This is about the Mtn Cabin in Nicaragua posted in owner builder projects. This is here because it is less about the build than about one specific problem that is a mystery and I hope to gain some insight from anyone.

Rafters went up on a ridge board fine..all tight and nice. Front and back ballon framed so rafters on gables also supported by studs.

I do not have a pic of the front but here is the back for reference. Front has a big header in the middle so the studs not there but some meant to go up off the header.



Today, when we went to put the header in the front of the cabin......a builder guy drove the center stud stud in hard from the header to the gable end ridge board.

Here is what I now have. I  do not have a pic of it



I first thought thought when we took the stud out it would all fall back close to place.  note the left rafter was not nailed to the ridge board and the right only had one nail (sorry me for not checking closer..but it was tight fit from the ground). Di not.  We played with it a bit and got the right one just about on the board  by raising the board a bit.
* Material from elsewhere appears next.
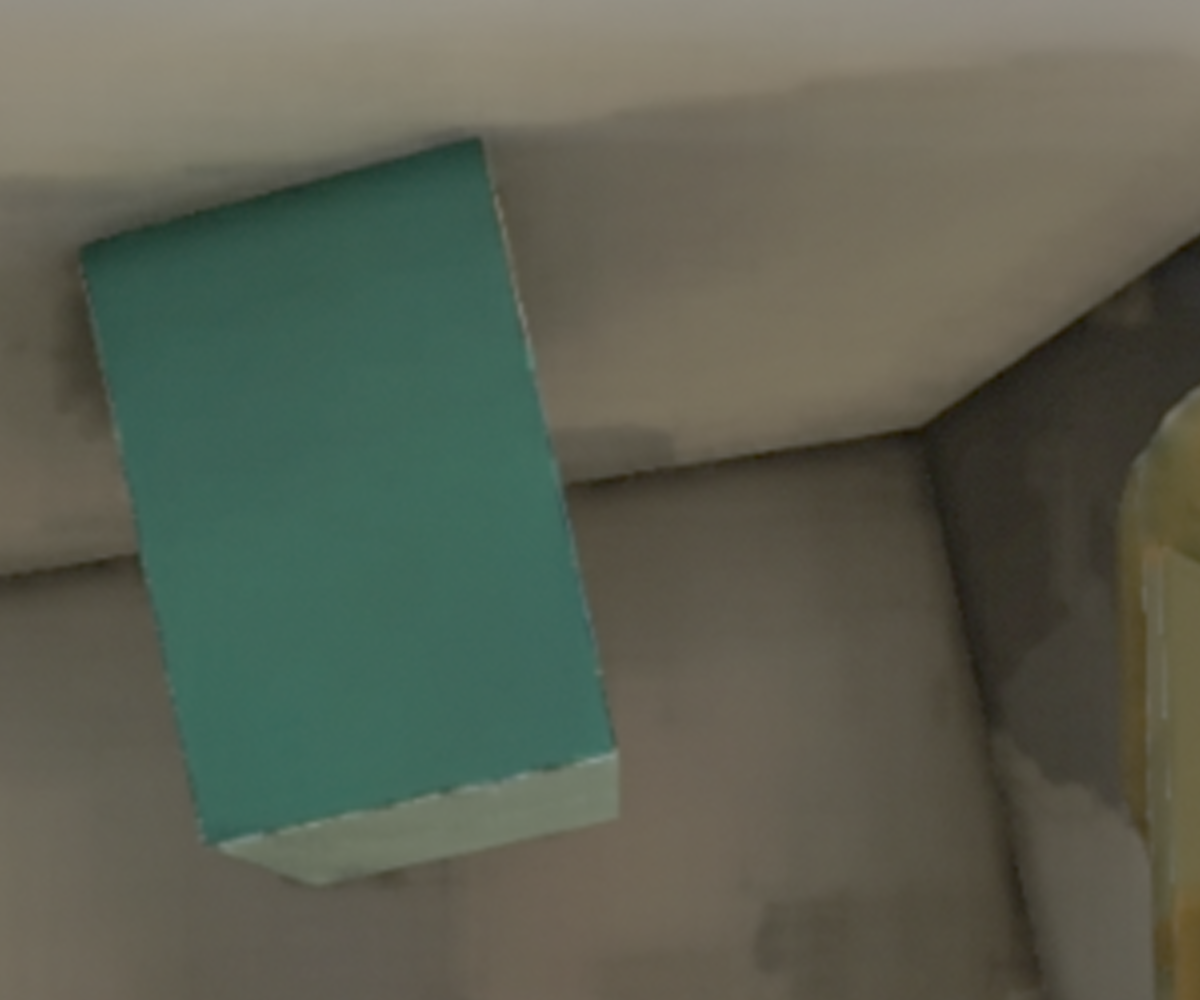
All is now level on top..both rafters with the board and nothing else seems to have moved and all is level and like it was.

I am out of ideas on how to get the left rafter to lie on the board. They want to cut a bit off the upper part. That seems like it would do it...like 3/8' but I cannot figure out why we have to do that now.

Any thoughts on what we can do short of redoing the rafter...that is complicate by the fact that it is connected to studs and has 4 outliers going across and nailed to it.  What he hell happened?




Don_P

If the top of the rafter is laying in plane with the roof then the length is correct, you don't want to remove length unless it is sitting high. You can rip a tapered shim to slip in from the bottom. drilling a few holes from the opposite side of the ridge at a shallow angle thru the ridge, shim and into the offending rafter that will take care of securing it.

As to how it happened. It was either cut wrong, most likely, or when you cut green material at an angle as it dries the angle becomes more acute. I doubt that happened that fast. It is a compression joint, it just needs good full bearing.